The importance of Green Amendment protections for environmental rights and natural resources at both the state and federal level—the ultimate goal of the Green Amendments for the Generations movement—was starkly demonstrated this past year. In a series of cases in its last session, the U.S. Supreme Court made clear that our inalienable, fundamental rights are best protected from governmental infringement—including judicial undermining—when constitutional language recognizing those rights is explicit.
In Dobbs v. Jackson Women’s Health Organization, because the U.S. Constitution “makes no express reference to the right to obtain an abortion,” the Court felt free to overturn 49 years of constitutional recognition and protection. A majority of the justices joined forces to apply a historical analysis and conclude that the right to an abortion is not an essential component of ordered liberty, and thus not protected by the 14th Amendment’s Due Process Clause. By strictly looking to the past—at a time when women were seen as property and medical procedures were rudimentary—the Court eviscerated a right to reproductive health care relied on by Americans, all of whom may be impacted regardless of gender identity. The lack of explicit constitutional language recognizing abortion rights and the right to bodily autonomy left the path clear for this radical judicial activism.
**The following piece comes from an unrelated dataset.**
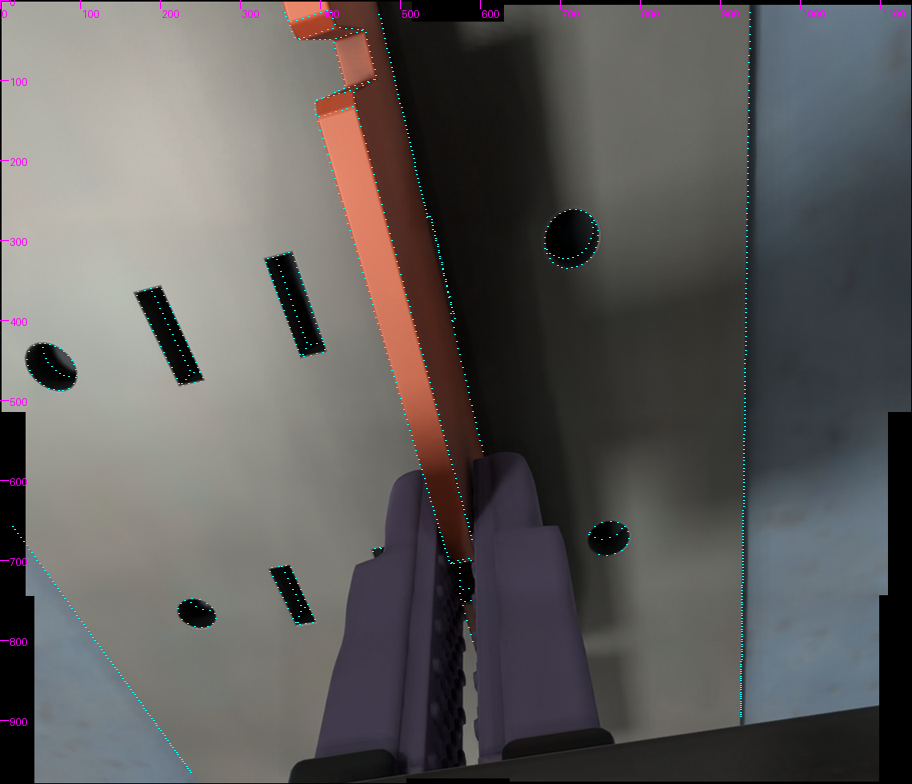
In keeping with the focus on explicit constitutional recognition of rights, the Court relied upon its interpretation of the plain language of the Second Amendment to strike down New York state’s restrictions on carrying concealed firearms in New York State Rifle & Pistol Association, Inc. v. Bruen. In doing so, the Court held that the “plain text” of the amendment protected the carrying of handguns publicly for self-defense. The Court then required the state to prove, through historical analysis, that its regulation of this protected activity was consistent with traditional firearm regulation at the time the Second Amendment was adopted. As demonstrated in this case, the explicit inclusion of gun rights for constitutional protection shifts the burden from a public seeking to protect the entitlement to the government entity seeking to infringe upon it. In short, when a right is clearly spelled out in constitutional language, the government is put on the defensive and must justify any action that infringes upon it.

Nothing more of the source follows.